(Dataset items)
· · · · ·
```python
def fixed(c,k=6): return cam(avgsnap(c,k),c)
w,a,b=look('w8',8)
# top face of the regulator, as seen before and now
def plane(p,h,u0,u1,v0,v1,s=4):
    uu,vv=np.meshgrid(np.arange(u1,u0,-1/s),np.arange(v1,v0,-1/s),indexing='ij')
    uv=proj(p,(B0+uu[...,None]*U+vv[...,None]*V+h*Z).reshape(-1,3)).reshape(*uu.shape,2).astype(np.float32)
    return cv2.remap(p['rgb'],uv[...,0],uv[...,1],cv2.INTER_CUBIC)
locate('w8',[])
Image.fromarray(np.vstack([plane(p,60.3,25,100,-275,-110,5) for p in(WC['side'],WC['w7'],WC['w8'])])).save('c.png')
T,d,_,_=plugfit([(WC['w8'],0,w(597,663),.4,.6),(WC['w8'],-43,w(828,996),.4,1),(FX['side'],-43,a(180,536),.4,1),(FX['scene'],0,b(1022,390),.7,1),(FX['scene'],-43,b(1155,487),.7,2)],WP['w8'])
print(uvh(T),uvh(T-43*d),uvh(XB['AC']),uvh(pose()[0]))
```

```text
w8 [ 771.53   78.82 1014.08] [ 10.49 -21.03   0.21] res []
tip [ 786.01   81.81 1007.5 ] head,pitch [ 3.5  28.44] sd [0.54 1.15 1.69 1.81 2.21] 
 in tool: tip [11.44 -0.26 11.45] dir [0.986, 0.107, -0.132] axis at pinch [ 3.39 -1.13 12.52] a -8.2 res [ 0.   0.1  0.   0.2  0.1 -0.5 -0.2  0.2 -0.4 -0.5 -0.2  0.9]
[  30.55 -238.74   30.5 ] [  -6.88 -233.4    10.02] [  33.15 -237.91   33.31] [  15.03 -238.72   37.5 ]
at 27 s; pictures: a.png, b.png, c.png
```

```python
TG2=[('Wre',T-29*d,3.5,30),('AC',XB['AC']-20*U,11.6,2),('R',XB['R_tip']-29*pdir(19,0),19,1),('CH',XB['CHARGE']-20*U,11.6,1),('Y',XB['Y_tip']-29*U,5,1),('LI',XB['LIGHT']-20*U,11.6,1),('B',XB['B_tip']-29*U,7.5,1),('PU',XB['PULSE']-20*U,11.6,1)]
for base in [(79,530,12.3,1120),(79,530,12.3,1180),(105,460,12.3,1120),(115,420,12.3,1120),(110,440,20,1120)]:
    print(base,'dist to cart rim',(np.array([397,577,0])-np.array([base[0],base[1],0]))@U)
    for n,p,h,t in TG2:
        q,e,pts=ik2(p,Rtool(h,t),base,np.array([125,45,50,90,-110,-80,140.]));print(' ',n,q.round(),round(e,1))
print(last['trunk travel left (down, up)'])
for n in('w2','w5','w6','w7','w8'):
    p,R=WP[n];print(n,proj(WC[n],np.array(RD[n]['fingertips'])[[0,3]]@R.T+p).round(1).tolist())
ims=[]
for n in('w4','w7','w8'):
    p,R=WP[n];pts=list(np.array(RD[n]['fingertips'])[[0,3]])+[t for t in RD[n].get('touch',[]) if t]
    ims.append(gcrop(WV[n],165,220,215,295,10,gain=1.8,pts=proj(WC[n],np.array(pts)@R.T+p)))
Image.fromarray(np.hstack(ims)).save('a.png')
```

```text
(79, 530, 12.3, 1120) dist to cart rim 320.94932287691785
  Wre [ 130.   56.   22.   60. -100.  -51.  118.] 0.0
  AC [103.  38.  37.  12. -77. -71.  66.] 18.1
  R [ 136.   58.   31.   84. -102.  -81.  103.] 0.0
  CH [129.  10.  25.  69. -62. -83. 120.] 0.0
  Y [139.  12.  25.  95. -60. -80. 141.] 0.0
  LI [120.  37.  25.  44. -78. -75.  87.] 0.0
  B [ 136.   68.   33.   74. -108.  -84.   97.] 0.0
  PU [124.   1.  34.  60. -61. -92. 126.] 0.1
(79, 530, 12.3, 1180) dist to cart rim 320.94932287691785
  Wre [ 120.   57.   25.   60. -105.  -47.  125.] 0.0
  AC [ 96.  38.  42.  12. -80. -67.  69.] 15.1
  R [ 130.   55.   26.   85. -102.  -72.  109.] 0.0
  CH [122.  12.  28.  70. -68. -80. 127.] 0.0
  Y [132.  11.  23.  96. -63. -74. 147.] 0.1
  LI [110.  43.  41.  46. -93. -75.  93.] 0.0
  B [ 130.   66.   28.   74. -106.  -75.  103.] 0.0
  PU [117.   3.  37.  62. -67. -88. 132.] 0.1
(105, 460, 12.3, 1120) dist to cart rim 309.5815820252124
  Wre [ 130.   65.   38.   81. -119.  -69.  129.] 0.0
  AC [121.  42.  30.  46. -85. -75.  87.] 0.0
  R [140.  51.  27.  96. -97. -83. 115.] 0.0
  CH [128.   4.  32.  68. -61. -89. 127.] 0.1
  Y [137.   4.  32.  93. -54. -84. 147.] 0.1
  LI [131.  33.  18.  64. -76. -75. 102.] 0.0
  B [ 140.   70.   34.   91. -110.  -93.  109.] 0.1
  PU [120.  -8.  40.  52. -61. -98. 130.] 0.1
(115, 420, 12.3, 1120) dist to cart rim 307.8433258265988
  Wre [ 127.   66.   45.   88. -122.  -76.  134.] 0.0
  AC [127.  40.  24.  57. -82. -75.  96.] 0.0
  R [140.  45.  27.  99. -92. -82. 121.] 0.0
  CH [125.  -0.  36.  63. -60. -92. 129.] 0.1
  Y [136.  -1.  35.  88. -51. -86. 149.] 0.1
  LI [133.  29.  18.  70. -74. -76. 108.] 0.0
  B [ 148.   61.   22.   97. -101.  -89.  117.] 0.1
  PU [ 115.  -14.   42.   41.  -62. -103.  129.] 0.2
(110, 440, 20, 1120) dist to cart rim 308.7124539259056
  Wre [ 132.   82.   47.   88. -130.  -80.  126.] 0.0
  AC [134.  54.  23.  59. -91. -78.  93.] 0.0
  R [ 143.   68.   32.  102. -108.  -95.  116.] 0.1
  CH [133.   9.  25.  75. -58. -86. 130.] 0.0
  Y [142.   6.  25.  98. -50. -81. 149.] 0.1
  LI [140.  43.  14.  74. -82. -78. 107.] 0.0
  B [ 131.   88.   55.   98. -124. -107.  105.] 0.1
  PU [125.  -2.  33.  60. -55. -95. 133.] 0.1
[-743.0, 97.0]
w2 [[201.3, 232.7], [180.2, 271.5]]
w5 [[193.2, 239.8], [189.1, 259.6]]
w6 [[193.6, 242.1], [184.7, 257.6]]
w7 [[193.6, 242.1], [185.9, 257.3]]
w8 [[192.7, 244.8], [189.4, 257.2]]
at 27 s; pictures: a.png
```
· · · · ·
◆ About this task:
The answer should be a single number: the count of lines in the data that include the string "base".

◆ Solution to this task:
3